Бобби был дружок Энни, такой же пример для ребят, как Энни для девчонок. Мальчишки старательно ему подражали. Стиль у него был такой: широченные фланелевые брюки, белая рубашка, мягкий галстук, черные лаковые туфли, прилизанные, напомаженные волосы и позолоченные часы с браслетом. На танцплощадке вертелись и нетерпеливо топтались человек двадцать, но все наши взгляды были прикованы к Энни и Бобу. Они отхлебывали прямо из бутылки запрещенный джин – на гулянье не полагалось пить спиртное, так что сейчас мы видели первое звено порочной цепи, за которым следуют все прочие грехи: джаз, губная помада, любовь, увлечение ножками, хихиканье, ухаживание, перешептывание, курение, игривые шуточки насчет секса, секс – вот что страшней всего. В ту пору танцплощадка значила для нашей нравственности не меньше, чем монастыри для раннего христианства в Европе.

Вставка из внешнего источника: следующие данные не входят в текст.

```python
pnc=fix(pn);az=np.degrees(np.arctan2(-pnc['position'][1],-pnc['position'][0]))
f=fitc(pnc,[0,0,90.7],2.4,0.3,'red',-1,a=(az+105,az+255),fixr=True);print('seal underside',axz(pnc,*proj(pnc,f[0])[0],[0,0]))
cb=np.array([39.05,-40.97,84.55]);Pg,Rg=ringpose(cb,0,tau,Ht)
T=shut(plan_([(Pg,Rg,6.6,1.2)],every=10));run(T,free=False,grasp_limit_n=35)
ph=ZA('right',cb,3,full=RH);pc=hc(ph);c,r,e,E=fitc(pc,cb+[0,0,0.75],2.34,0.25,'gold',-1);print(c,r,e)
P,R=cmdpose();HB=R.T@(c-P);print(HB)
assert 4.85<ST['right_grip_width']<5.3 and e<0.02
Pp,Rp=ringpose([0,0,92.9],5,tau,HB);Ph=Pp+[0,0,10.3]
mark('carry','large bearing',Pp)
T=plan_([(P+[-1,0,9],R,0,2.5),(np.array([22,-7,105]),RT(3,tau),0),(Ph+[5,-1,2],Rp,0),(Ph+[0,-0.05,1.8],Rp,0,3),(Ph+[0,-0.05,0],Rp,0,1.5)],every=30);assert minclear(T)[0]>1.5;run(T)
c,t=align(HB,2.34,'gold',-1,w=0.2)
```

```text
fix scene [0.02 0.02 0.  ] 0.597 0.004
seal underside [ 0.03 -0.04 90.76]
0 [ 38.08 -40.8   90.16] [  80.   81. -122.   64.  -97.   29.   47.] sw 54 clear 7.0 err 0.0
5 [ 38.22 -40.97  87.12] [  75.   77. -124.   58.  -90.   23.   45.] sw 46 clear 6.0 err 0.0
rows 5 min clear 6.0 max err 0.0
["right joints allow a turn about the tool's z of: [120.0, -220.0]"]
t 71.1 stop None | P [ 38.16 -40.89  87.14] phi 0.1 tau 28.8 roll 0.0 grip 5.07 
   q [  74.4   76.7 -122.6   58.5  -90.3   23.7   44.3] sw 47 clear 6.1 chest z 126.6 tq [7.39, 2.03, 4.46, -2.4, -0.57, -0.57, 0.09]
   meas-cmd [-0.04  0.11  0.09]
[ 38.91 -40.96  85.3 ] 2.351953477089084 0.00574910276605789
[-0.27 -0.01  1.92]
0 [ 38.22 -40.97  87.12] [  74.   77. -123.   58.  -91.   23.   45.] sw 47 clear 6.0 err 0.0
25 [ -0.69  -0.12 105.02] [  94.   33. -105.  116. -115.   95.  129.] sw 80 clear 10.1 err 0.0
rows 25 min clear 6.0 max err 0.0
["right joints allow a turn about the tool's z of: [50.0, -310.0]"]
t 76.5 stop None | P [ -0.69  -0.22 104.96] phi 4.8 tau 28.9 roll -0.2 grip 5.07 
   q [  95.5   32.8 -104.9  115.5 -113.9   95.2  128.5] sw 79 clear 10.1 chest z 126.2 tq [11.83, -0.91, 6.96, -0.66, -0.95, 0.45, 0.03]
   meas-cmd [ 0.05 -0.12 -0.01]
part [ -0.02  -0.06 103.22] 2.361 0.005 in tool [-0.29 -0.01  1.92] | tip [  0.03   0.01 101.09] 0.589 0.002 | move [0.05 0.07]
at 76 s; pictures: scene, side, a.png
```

– Смотри, Джули-то, – сказал Доуби (наш лучший ныряльщик) и подтолкнул меня локтем.
Джули отошел от нас к грузовику музыкантов, и стоял, и глядел на оставленные там инструменты.
– Джули! – окликнул Доуби. – Будешь там околачиваться, угодишь прямиком в ад. Поди, подожди нас у чайного стола.
Джули словно и не слышал, а я отделился от нашей компании и пошел посмотреть, чем это он так заинтересовался. Он разглядывал инструменты, но и не пробовал их трогать, даже сцепил руки за спиной, словно удерживался от искушения, а то и от чего похуже.
– Как это называется? – спросил он меня, кивком показав на кларнет.
Я сказал.
– А флейта тогда что?
– Флейту держат по-другому, и она гораздо меньше, – ответил я.
Тут я сообразил, что Джули впервые видит вблизи музыкальные инструменты, раньше он лишь раз мельком видел наше пианино да поглядывал на трубы городского духового оркестра. А банджо и кларнета, наверно, и вовсе никогда не видал.
– Это банджо? – спросил он меня.
– Да.
– А как на нем играют?
– Целлулоидной пластинкой или пальцами, – сказал я. – Пощипывают струны. Неужели в кино не видал? – Только ляпнув это, я вспомнил, что Джули в жизни не был ни на одном фильме и, наверно, ни разу не слышал патефона, разве что случайно, проходя мимо магазина или чужого дома. Все это в библейском квартале было запрещено, даже радиоприемники, которые тогда уже прочно утвердились в нашем городе.
– Переверни, – распорядился Джули, указывая на банджо.
– Сам переверни, – ответил я.
– Не хочу его трогать, – пробормотал Джули. – Переверни, Кит.
Я перевернул старый, в пятнах и щербинах инструмент, на котором не играл, а кое-как бренчал Уитерс, по прозвищу «Банджо».
– Только и всего? – спросил Джули.
– Ну, ясно. А ты чего ждал?
– Сам не знаю, – ответил Джули, на бледном лице его застыло удивление, словно он слыхал про банджо и ждал, что оно куда лучше. Потом, не в силах дольше противиться искушению, он протянул руку и лихорадочно щипнул одну за другой все четыре струны.
– Одной не хватает, – сказал он, показав на пустое место, где должна была быть пятая струна.